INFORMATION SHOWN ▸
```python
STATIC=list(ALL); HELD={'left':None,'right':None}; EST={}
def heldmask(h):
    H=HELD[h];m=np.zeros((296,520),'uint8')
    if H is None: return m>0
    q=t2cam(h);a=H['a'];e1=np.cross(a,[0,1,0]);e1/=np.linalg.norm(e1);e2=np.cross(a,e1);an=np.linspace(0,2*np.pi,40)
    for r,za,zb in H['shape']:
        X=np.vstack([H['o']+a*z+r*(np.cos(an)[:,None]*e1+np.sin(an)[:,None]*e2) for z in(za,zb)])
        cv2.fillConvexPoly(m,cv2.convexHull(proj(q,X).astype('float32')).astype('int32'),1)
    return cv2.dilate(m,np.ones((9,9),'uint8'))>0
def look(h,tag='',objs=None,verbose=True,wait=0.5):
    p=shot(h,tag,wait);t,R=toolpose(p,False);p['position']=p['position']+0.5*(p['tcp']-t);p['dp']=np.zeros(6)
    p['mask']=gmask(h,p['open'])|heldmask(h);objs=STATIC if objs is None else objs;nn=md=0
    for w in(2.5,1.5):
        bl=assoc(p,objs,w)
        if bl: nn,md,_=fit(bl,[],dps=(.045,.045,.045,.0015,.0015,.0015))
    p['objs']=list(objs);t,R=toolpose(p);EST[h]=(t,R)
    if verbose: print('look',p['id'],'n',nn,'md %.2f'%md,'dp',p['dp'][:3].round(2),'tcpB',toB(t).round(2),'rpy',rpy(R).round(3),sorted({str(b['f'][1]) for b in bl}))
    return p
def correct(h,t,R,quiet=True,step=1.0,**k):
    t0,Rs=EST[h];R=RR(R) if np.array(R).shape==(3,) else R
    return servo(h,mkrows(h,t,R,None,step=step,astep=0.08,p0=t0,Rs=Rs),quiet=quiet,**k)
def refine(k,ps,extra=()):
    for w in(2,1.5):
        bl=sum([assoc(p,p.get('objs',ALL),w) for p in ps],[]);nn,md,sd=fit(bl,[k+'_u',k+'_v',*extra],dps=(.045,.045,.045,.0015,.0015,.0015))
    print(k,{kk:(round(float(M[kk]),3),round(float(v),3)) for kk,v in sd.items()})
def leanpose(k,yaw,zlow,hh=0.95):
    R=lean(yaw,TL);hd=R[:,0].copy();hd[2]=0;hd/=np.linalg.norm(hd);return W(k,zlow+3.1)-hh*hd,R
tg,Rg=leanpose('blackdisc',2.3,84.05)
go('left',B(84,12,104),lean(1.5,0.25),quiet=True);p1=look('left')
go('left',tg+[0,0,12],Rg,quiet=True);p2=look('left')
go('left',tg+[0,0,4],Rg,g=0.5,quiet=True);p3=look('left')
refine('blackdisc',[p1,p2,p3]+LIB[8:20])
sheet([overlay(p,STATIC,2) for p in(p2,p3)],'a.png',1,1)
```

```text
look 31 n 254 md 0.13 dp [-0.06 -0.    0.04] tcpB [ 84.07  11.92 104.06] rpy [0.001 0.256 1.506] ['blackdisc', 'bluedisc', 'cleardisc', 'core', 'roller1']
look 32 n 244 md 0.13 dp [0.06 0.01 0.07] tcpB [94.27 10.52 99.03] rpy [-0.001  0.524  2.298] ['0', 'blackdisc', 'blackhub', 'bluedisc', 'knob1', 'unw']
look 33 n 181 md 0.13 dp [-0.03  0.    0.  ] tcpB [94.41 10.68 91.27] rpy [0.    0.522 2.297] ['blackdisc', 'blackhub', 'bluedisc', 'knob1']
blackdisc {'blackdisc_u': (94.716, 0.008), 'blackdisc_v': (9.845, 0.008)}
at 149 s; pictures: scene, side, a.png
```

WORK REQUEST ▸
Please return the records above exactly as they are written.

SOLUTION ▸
```python
STATIC=list(ALL); HELD={'left':None,'right':None}; EST={}
def heldmask(h):
    H=HELD[h];m=np.zeros((296,520),'uint8')
    if H is None: return m>0
    q=t2cam(h);a=H['a'];e1=np.cross(a,[0,1,0]);e1/=np.linalg.norm(e1);e2=np.cross(a,e1);an=np.linspace(0,2*np.pi,40)
    for r,za,zb in H['shape']:
        X=np.vstack([H['o']+a*z+r*(np.cos(an)[:,None]*e1+np.sin(an)[:,None]*e2) for z in(za,zb)])
        cv2.fillConvexPoly(m,cv2.convexHull(proj(q,X).astype('float32')).astype('int32'),1)
    return cv2.dilate(m,np.ones((9,9),'uint8'))>0
def look(h,tag='',objs=None,verbose=True,wait=0.5):
    p=shot(h,tag,wait);t,R=toolpose(p,False);p['position']=p['position']+0.5*(p['tcp']-t);p['dp']=np.zeros(6)
    p['mask']=gmask(h,p['open'])|heldmask(h);objs=STATIC if objs is None else objs;nn=md=0
    for w in(2.5,1.5):
        bl=assoc(p,objs,w)
        if bl: nn,md,_=fit(bl,[],dps=(.045,.045,.045,.0015,.0015,.0015))
    p['objs']=list(objs);t,R=toolpose(p);EST[h]=(t,R)
    if verbose: print('look',p['id'],'n',nn,'md %.2f'%md,'dp',p['dp'][:3].round(2),'tcpB',toB(t).round(2),'rpy',rpy(R).round(3),sorted({str(b['f'][1]) for b in bl}))
    return p
def correct(h,t,R,quiet=True,step=1.0,**k):
    t0,Rs=EST[h];R=RR(R) if np.array(R).shape==(3,) else R
    return servo(h,mkrows(h,t,R,None,step=step,astep=0.08,p0=t0,Rs=Rs),quiet=quiet,**k)
def refine(k,ps,extra=()):
    for w in(2,1.5):
        bl=sum([assoc(p,p.get('objs',ALL),w) for p in ps],[]);nn,md,sd=fit(bl,[k+'_u',k+'_v',*extra],dps=(.045,.045,.045,.0015,.0015,.0015))
    print(k,{kk:(round(float(M[kk]),3),round(float(v),3)) for kk,v in sd.items()})
def leanpose(k,yaw,zlow,hh=0.95):
    R=lean(yaw,TL);hd=R[:,0].copy();hd[2]=0;hd/=np.linalg.norm(hd);return W(k,zlow+3.1)-hh*hd,R
tg,Rg=leanpose('blackdisc',2.3,84.05)
go('left',B(84,12,104),lean(1.5,0.25),quiet=True);p1=look('left')
go('left',tg+[0,0,12],Rg,quiet=True);p2=look('left')
go('left',tg+[0,0,4],Rg,g=0.5,quiet=True);p3=look('left')
refine('blackdisc',[p1,p2,p3]+LIB[8:20])
sheet([overlay(p,STATIC,2) for p in(p2,p3)],'a.png',1,1)
```

```text
look 31 n 254 md 0.13 dp [-0.06 -0.    0.04] tcpB [ 84.07  11.92 104.06] rpy [0.001 0.256 1.506] ['blackdisc', 'bluedisc', 'cleardisc', 'core', 'roller1']
look 32 n 244 md 0.13 dp [0.06 0.01 0.07] tcpB [94.27 10.52 99.03] rpy [-0.001  0.524  2.298] ['0', 'blackdisc', 'blackhub', 'bluedisc', 'knob1', 'unw']
look 33 n 181 md 0.13 dp [-0.03  0.    0.  ] tcpB [94.41 10.68 91.27] rpy [0.    0.522 2.297] ['blackdisc', 'blackhub', 'bluedisc', 'knob1']
blackdisc {'blackdisc_u': (94.716, 0.008), 'blackdisc_v': (9.845, 0.008)}
at 149 s; pictures: scene, side, a.png
```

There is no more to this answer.